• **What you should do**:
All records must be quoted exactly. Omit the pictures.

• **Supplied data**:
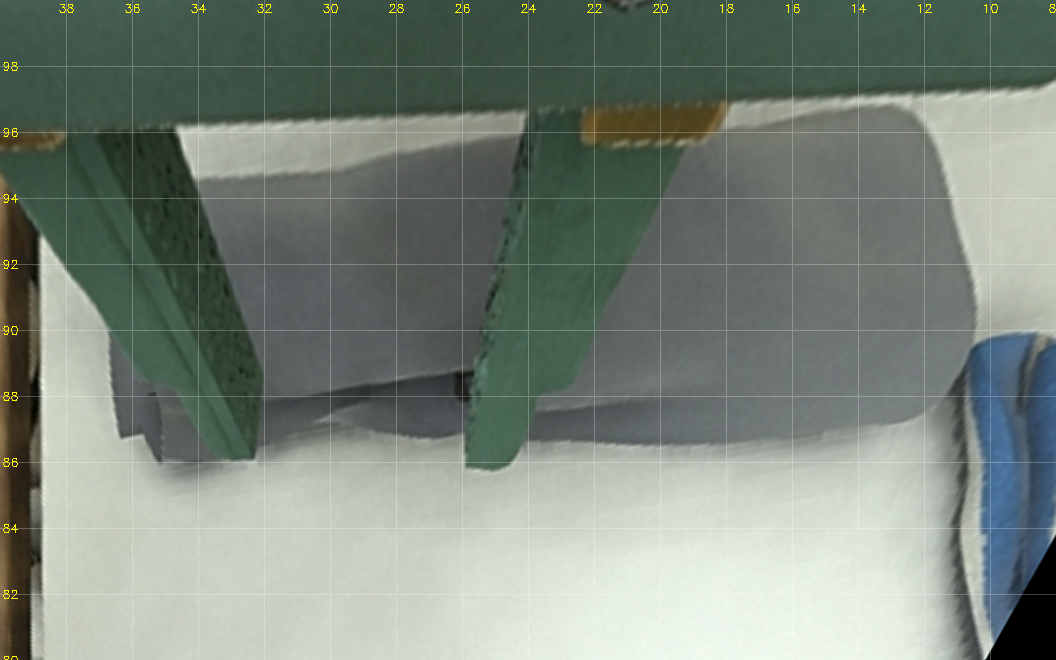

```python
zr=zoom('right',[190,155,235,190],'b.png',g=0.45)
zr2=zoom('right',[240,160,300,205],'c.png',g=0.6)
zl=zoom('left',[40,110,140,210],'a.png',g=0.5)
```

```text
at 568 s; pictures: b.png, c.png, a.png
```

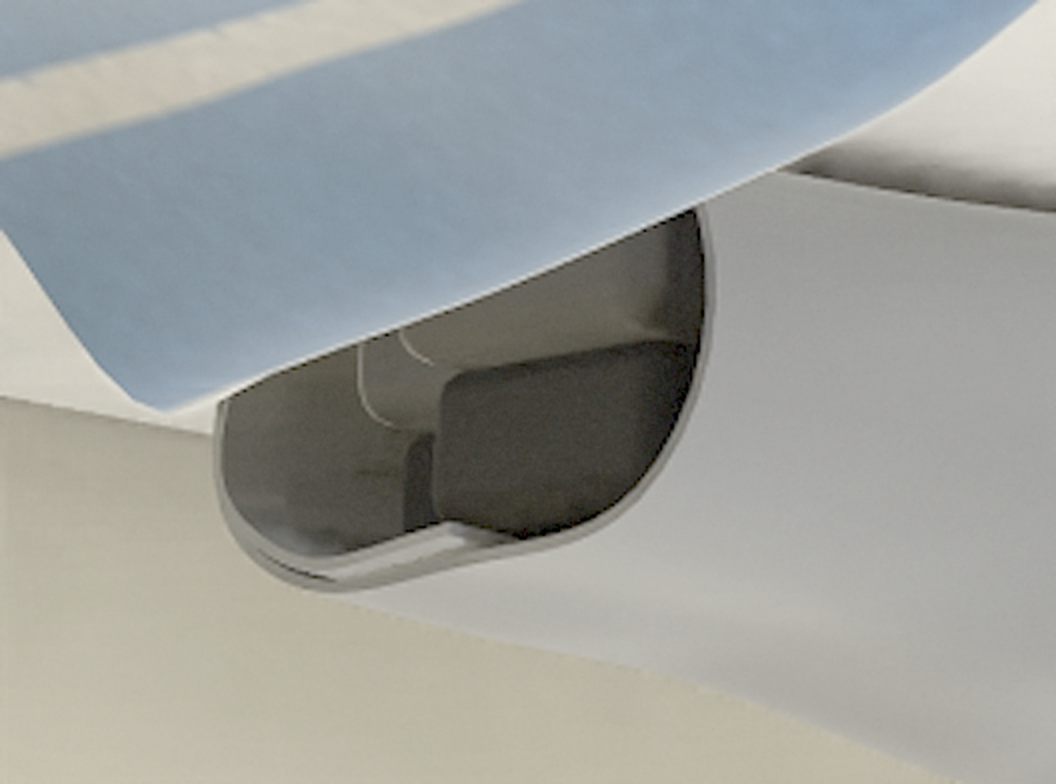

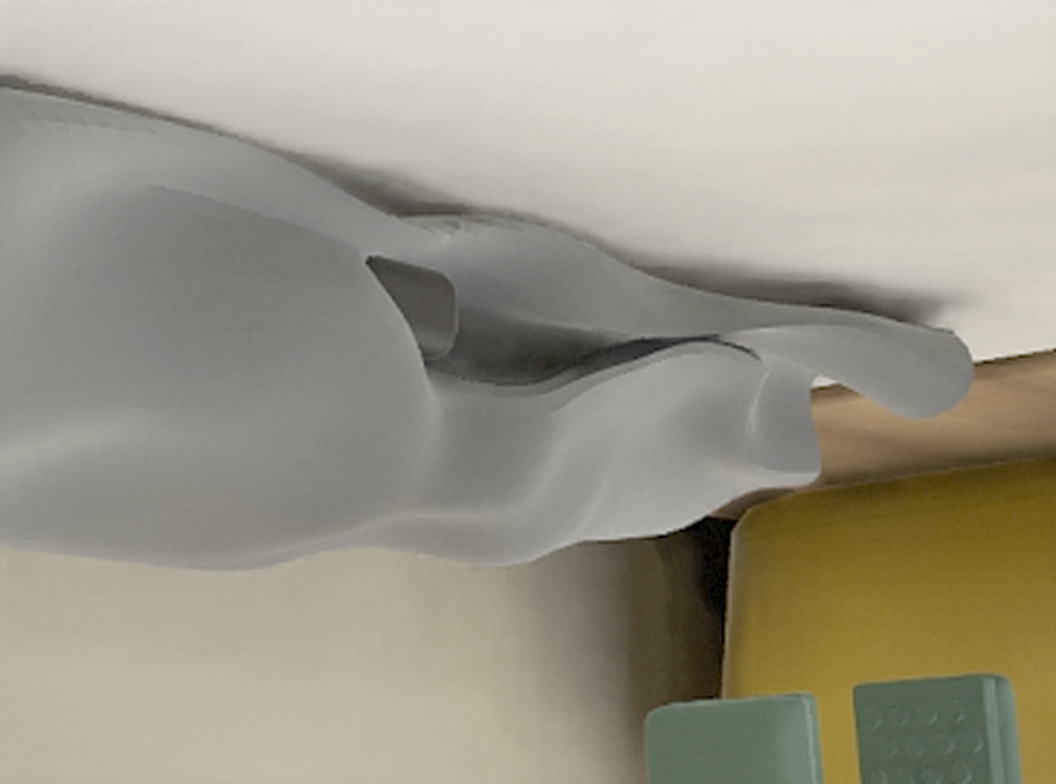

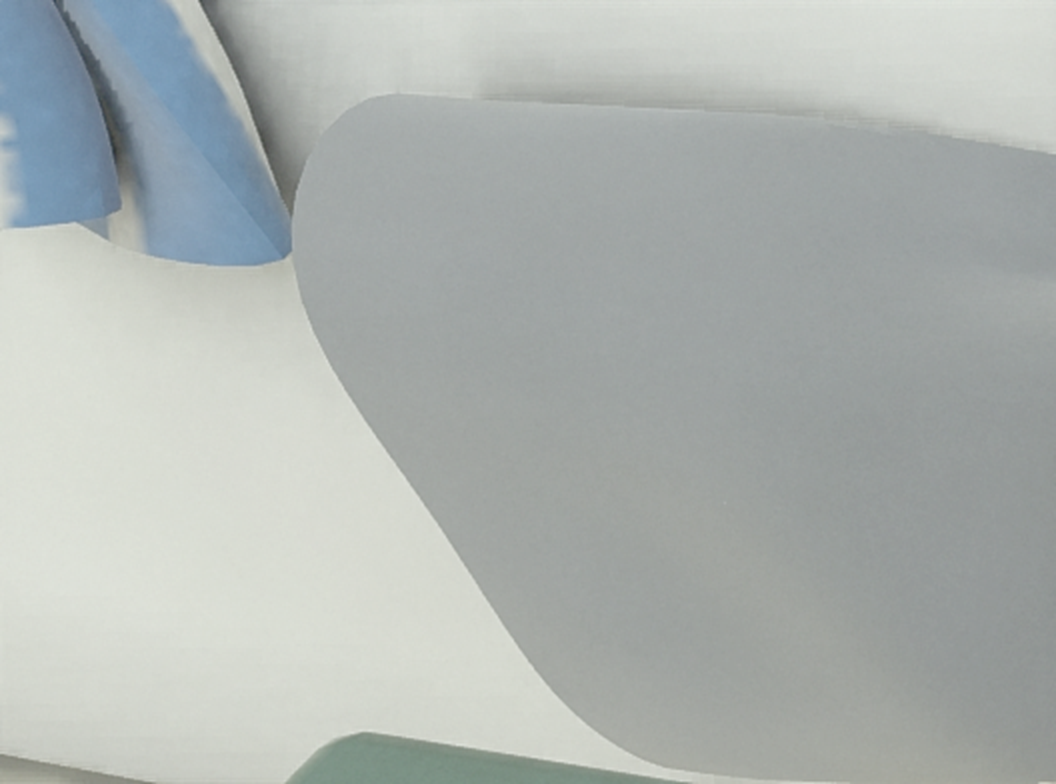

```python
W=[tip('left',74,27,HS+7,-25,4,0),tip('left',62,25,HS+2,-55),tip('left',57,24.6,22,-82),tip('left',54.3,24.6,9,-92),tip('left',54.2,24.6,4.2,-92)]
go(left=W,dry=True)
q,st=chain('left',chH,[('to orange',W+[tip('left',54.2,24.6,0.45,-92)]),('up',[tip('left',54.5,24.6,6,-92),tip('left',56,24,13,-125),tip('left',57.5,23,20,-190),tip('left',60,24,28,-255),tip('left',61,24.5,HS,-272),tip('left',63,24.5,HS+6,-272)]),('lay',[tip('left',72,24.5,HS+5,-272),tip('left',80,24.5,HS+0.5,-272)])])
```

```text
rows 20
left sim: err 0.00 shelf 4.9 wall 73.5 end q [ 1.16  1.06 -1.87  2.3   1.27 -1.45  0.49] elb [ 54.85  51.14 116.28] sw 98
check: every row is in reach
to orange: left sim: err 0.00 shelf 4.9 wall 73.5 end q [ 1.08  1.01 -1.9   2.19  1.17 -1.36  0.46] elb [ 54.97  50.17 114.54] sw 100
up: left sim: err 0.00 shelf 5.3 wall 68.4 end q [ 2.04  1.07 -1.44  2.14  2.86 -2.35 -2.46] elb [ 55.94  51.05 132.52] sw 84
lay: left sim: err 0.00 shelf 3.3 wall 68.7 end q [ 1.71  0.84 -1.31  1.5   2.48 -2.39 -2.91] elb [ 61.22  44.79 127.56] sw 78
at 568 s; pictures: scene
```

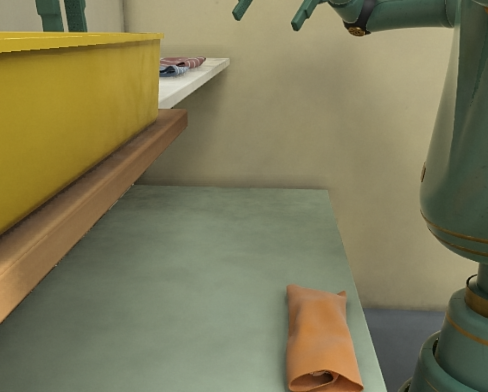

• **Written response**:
```python
zr=zoom('right',[190,155,235,190],'b.png',g=0.45)
zr2=zoom('right',[240,160,300,205],'c.png',g=0.6)
zl=zoom('left',[40,110,140,210],'a.png',g=0.5)
```

```text
at 568 s; pictures: b.png, c.png, a.png
```




```python
W=[tip('left',74,27,HS+7,-25,4,0),tip('left',62,25,HS+2,-55),tip('left',57,24.6,22,-82),tip('left',54.3,24.6,9,-92),tip('left',54.2,24.6,4.2,-92)]
go(left=W,dry=True)
q,st=chain('left',chH,[('to orange',W+[tip('left',54.2,24.6,0.45,-92)]),('up',[tip('left',54.5,24.6,6,-92),tip('left',56,24,13,-125),tip('left',57.5,23,20,-190),tip('left',60,24,28,-255),tip('left',61,24.5,HS,-272),tip('left',63,24.5,HS+6,-272)]),('lay',[tip('left',72,24.5,HS+5,-272),tip('left',80,24.5,HS+0.5,-272)])])
```

```text
rows 20
left sim: err 0.00 shelf 4.9 wall 73.5 end q [ 1.16  1.06 -1.87  2.3   1.27 -1.45  0.49] elb [ 54.85  51.14 116.28] sw 98
check: every row is in reach
to orange: left sim: err 0.00 shelf 4.9 wall 73.5 end q [ 1.08  1.01 -1.9   2.19  1.17 -1.36  0.46] elb [ 54.97  50.17 114.54] sw 100
up: left sim: err 0.00 shelf 5.3 wall 68.4 end q [ 2.04  1.07 -1.44  2.14  2.86 -2.35 -2.46] elb [ 55.94  51.05 132.52] sw 84
lay: left sim: err 0.00 shelf 3.3 wall 68.7 end q [ 1.71  0.84 -1.31  1.5   2.48 -2.39 -2.91] elb [ 61.22  44.79 127.56] sw 78
at 568 s; pictures: scene
```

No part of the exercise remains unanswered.